It is alarming when the world’s leading astrophysicist, Stephen Hawking, makes the incredulous pronouncement that within the next hundred years humans will need to colonize another planet in order to survive.
On the BBC TV show “Tomorrow’s World” Professor Hawking, radically revising a timeline of a thousand years he issued about six months ago, now asserts that humans need to become a multi-planetary species in no more than a century if we are to survive climate change, the impact of asteroids, disease and overpopulation.
If there is any gravity to Hawking’s claim, that humanity will need to move to a yet unnamed and unreachable other planet, instead of buying into a fantasy and deciding what we should pack, we ought to ponder the futility of our present dilemma.
We should become alert to the absurdity of our incessant territorial and cultural conflicts on a planet, at least by Hawking’s estimation that we will soon have to leave.
We should acknowledge that in spite of our resourcefulness and ingenuity we are still vain creatures driven by petty obsessions, grasping at the last semblance of threadbare, cultural identities while remaining primitively territorial.
I am not a futurist and I respond with scepticism to sweeping futuristic pronouncements, even when they are made by someone as renowned as Professor Hawking.
If Hawking revised his earlier prediction that gave humanity a millennium to get its affairs in order before leaving for another planet, he may not be done revising yet and the future he envisages may not be in the future at all.
However, when Hawking presents our demise on Earth as a fait accompli, the danger is that inertia and fantasy will replace the will to correct our dilemma here.
The last 25 years or less have clearly illustrated that things that were fantasy and fiction a short time ago are now a reality, an overwhelming reality that has altered the way we live and the way we see ourselves as individuals and societies.
We have progressed so quickly that we have failed to put in place moral and ethical norms and a mechanism to agree on fair and respectful social restraints.
In less than a generation, we have seen that we can no longer take for granted what the future might hold.

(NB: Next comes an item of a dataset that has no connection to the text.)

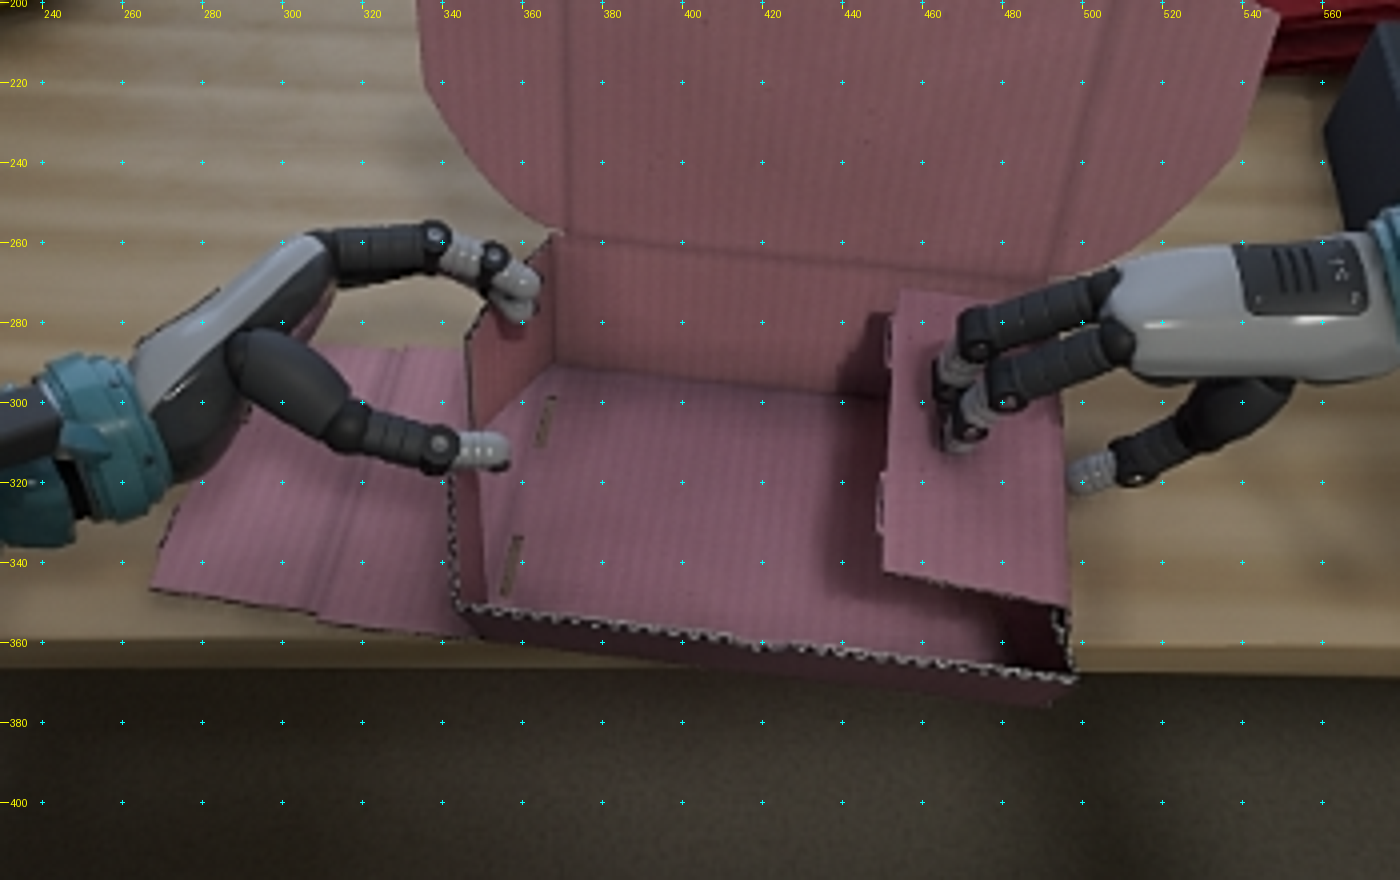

To predict that in a hundred years the world will be relatively similar to what it is now is a prediction as wildly speculative as Mr. Hawking’s proposal.
On the other hand, it is almost fifty years since man first landed on the moon and while we have witnessed remarkable advancements in technology and exploration, a train of Conestoga space ships taking pilgrims to a colony in space is still very much the stuff of science fiction.
While Hawking may be right when he says that the continued exploration of space is pivotal to humanity’s survival, his assertion that we need to abandon our tenure on Earth is grandiose and possibly symptomatic of a messiah complex.
It is inevitable that we will continue to explore the cosmos. Space is still largely a mystery and therefore we are compelled to venture out and explore as we have always been compelled to go beyond existing frontiers into the unknown.
However, we should also feel compelled to explore our own behaviour here on Earth, as so much in that sphere also remains a mystery.